飯塚 僕が初めて海外(米国)へ練習に行ったのが高3の冬。インターハイで優勝してるから、ちょっと鼻が高くなってたんだけど、自分より大きい人、速い人がいっぱいいて、ポキッとへし折られた(笑)。で、世界ジュニアで優勝して、ちょっとまた気持ちが大きくなったんだけど、オリンピックでこてんぱんにやられて、というのを繰り返してた。
僕、モンクトンはランキング1位で行ったの、静岡国際で20秒58(-0.6)を出して。現地に行ったら、「ランキング1番の日本人」みたいに外国選手に冷やかされた。悔しかったけど、予選を1本走ったら見る目が変わりました。最初は、日本人の印象はそんなもんか、と思いましたね。

──海外に出て行って、得たものは大きかったですか。
戸邉 走高跳の場合は特に技術的な面が大きくて、その技術も国によって全然違うんです。跳躍の技術だけじゃなくて、トレーニングの方法や考え方も全然違うかな。それを早いうちに学べたことが、今につながってると思いますね。最初、僕が1人で行ったのはスウェーデンで、ステファン・ホルムというアテネ五輪の金メダリストのところ。大学3年の冬だったんですけど、それから毎年冬には行く習慣がつきました。
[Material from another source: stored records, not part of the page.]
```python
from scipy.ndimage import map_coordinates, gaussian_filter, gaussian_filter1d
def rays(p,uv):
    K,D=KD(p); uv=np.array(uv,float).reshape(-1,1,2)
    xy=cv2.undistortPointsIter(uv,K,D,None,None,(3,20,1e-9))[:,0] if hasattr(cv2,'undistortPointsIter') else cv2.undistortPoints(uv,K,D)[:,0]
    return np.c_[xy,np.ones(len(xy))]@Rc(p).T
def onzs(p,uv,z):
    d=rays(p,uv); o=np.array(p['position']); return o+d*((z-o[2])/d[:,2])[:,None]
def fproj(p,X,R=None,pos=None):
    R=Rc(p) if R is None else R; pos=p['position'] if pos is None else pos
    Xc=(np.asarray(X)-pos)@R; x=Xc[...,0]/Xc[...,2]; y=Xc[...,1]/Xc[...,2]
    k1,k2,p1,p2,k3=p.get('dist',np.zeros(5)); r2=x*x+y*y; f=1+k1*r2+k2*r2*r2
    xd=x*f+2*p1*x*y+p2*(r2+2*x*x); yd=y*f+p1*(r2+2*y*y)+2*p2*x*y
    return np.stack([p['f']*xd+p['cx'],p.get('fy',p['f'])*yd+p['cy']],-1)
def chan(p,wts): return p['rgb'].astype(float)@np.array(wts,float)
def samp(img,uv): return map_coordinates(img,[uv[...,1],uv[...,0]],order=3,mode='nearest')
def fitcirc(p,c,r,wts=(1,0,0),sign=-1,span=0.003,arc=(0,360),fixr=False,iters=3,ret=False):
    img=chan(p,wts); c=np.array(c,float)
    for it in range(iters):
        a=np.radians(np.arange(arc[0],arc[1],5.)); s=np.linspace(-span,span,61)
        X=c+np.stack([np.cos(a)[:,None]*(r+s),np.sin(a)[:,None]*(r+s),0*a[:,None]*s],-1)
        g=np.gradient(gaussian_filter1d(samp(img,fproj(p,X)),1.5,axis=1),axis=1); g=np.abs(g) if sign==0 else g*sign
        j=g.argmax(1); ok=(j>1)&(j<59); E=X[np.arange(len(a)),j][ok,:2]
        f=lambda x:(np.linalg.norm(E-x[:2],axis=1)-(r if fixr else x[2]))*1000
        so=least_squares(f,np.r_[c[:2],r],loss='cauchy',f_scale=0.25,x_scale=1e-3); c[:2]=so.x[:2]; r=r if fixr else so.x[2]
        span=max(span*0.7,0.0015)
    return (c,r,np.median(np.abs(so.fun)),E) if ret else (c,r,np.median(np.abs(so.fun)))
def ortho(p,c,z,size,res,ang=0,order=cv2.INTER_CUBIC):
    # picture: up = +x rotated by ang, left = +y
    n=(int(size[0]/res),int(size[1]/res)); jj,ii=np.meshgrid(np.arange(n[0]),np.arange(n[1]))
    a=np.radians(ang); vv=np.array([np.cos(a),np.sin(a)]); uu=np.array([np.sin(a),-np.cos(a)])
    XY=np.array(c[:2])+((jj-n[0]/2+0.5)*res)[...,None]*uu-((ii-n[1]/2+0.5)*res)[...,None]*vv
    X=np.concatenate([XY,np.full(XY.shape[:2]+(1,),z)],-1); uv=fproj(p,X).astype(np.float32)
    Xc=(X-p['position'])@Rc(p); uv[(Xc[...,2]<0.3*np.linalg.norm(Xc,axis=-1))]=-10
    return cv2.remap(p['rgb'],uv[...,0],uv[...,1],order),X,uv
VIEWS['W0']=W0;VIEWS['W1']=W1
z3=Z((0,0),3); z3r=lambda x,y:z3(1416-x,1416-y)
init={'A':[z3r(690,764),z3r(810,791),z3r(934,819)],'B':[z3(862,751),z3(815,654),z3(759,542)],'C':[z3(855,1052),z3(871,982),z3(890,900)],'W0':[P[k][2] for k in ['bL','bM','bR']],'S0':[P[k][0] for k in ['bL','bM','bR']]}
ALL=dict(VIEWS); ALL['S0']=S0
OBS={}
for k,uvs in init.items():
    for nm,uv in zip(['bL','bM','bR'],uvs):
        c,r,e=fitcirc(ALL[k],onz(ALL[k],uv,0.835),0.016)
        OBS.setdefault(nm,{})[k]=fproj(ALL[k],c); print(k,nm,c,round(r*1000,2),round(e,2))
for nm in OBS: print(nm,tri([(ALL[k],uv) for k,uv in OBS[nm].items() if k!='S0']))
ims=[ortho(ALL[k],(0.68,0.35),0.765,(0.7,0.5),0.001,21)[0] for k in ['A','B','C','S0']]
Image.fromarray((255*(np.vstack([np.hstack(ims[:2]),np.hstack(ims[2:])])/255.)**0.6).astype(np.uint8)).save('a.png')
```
──スウェーデンに行くツテはどうやって探したんですか。
戸邉 その時は陸連につないでもらいました。というのも、僕らの世代がこれだけ世界で通用したので、ここを皮切りにもっと世界へ出て行く環境を作ろうという方針になって、その点のサポートはだいぶしていただきました。